Christian Leaders Condemn Misogyny and Anti-Asian Violence in the Wake of the Georgia Shootings

A horrific spree of violence in Georgia left eight people dead — six of whom were Asian women. Police have arrested a suspect and are investigating a motive, but the tragedy has called renewed attention to the huge spike in anti-Asian hate crimes over the last year and the particular horrors faced by women of color in the U.S.

Police have released the names of four of the victims who worked at Young’s Asian Massage Parlor in Cherokee County where the first shooting took place. They were Delaina Ashley Yaun, 33; Paul Andre Michels, 54; Xiaojie Yan, 49; and Daoyou Feng, 44. Elcias R. Hernandez-Ortiz, 30, was injured but not killed in the shooting.

As of this writing, Atlanta police have not released the names of the rest victims.

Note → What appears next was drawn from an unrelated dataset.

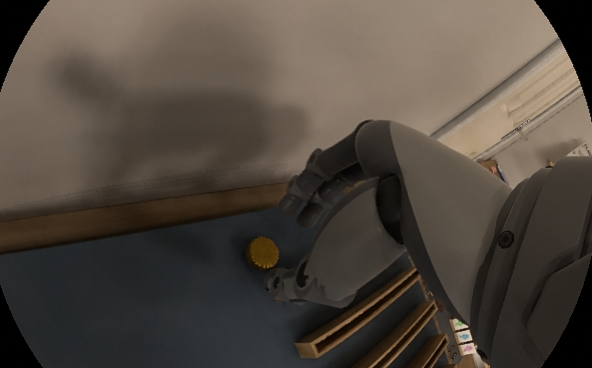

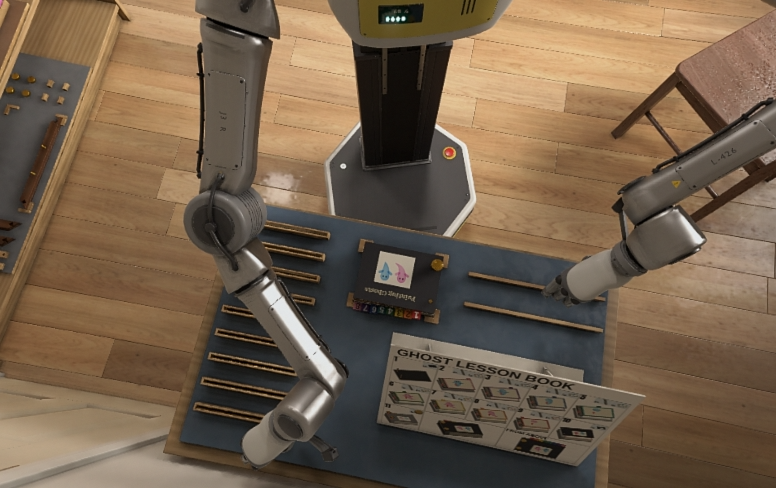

The suspect, 21-year-old Robert Aaron Long, told police that he had a sexual addiction and believed that he was going to “eliminate his temptation.” Yahoo reports that Long was “big into religion,” according to people who knew him, and was a member of Crabapple First Baptist Church. An Instagram account that appeared to belong to Long read: “Pizza, guns, drums, music, family and God. This pretty much sums up my life. It’s a pretty good life.”

On social media, Christian leaders spoke out in condemnation of anti-Asian racism, gun violence and the dehumanization of women.

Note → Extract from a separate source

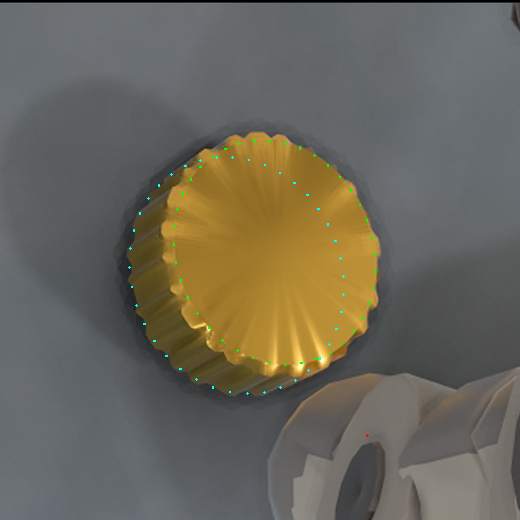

“There has been a documented pattern of recent attacks against our community, as we have received nearly 3,800 reports of hate incidents across the country since March 2020,” Stop AAPI Hate said in a statement.  “Not enough has been done to protect Asian Americans from heightened levels of hate, discrimination and violence.” Of those reports, 68 percent of the victims were women.